A corrida desenfreada para construir infraestruturas de Inteligência Artificial está a começar a apresentar a fatura ao consumidor comum. O que começou por afetar algumas marcas específicas está agora a alastrar-se, com previsões de que a escassez de componentes poderá ter um impacto severo na indústria de computadores e smartphones já em 2026.
Segundo um novo relatório da International Data Corporation (IDC), no pior cenário possível, as remessas de computadores pessoais poderão encolher até 8,9% em 2026, uma consequência direta dos custos elevados da memória.
O desvio da produção para os servidores
A raiz do problema reside numa mudança estratégica dos fabricantes de componentes. Em vez de expandirem a produção de memória convencional (DRAM e NAND), usada na grande maioria dos portáteis, desktops e telemóveis, as grandes fabricantes estão a canalizar os seus recursos para memórias específicas para centros de dados de IA.
Estamos a falar de tecnologias como a memória de grande largura de banda (HBM) e DDR5 de alta capacidade, essenciais para treinar e executar os modelos de IA que hoje dominam as manchetes. Esta mudança de foco criou um "efeito de funil", reduzindo a disponibilidade da memória RAM tradicional para os fabricantes de PCs, o que, inevitavelmente, obriga ao aumento dos preços para manter as margens de lucro.
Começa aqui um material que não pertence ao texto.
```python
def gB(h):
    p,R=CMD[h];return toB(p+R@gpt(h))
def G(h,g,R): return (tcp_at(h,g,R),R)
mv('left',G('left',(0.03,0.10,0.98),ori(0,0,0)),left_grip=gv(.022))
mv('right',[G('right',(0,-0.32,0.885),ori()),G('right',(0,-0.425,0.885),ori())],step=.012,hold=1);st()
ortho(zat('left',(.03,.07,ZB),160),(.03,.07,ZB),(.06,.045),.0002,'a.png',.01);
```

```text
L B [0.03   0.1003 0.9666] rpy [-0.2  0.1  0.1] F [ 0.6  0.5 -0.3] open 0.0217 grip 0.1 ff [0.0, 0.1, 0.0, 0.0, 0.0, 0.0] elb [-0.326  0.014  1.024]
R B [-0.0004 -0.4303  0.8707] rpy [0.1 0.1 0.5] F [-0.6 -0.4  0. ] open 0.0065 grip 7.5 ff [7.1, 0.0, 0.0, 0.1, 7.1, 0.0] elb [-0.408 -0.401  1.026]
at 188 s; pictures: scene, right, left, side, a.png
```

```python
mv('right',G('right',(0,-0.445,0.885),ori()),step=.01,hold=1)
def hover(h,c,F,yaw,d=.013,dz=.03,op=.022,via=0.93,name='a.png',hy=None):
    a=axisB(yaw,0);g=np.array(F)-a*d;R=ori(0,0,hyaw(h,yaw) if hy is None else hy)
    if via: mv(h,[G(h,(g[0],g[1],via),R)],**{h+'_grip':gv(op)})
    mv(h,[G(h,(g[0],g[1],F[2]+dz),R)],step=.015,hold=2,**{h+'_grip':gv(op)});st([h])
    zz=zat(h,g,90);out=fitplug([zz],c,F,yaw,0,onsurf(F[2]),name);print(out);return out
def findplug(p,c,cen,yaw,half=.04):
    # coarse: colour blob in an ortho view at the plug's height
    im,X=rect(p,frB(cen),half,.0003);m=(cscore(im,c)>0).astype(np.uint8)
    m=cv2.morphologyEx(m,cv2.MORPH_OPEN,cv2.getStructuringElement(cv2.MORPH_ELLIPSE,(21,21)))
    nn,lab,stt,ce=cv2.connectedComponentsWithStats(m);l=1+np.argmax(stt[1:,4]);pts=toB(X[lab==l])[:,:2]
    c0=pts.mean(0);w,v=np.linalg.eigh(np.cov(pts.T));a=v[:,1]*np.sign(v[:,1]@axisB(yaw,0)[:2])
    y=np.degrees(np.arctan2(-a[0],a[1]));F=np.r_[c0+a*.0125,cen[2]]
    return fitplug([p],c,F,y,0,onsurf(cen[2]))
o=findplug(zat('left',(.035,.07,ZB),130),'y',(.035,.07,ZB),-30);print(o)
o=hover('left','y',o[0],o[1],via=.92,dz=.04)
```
Um exemplo prático desta tendência já se fez sentir. A fabricante de computadores modulares Framework já teve de aumentar os preços de alguns dos seus portáteis e componentes, alertando que novos aumentos de custos são "altamente prováveis" nos próximos meses.
A ironia dos "AI PCs" e o impacto nos preços
A situação carrega uma ironia cruel para a indústria. Os chamados "AI PCs" — computadores equipados com unidades de processamento neural (NPU) capazes de correr modelos de IA localmente — eram vistos como a grande esperança para tirar o mercado da sua estagnação pós-pandemia. No entanto, estes mesmos computadores exigem quantidades superiores de memória RAM para funcionarem eficazmente, tornando-os nas vítimas principais desta escassez que a própria indústria da IA criou.

De acordo com as projeções pessimistas da IDC, os preços dos computadores poderão subir entre 6% a 8% em 2026. Para o consumidor, isto significa pagar mais por máquinas que, em alguns casos, poderão nem sequer trazer grandes saltos de desempenho fora das tarefas de inteligência artificial.
Smartphones também não escapam
O impacto não se restringe aos computadores. O relatório da IDC aponta também para um cenário sombrio no mercado móvel. Prevê-se que o preço médio de venda de um smartphone possa crescer na mesma ordem dos 6% a 8%, com uma consequente contração nas remessas de dispositivos que pode chegar aos 5,2%.
No entanto, nem todas as empresas estão no mesmo barco. Gigantes como a Apple e a Samsung, que possuem enormes reservas de dinheiro e acordos de fornecimento de longo prazo (ou, no caso da Samsung, fabricam a sua própria memória), deverão conseguir resistir a esta tempestade e manter a consistência durante um ou dois anos. Para o resto do mercado, o futuro próximo avizinha-se consideravelmente mais caro e com menos margem para aventuras ou riscos.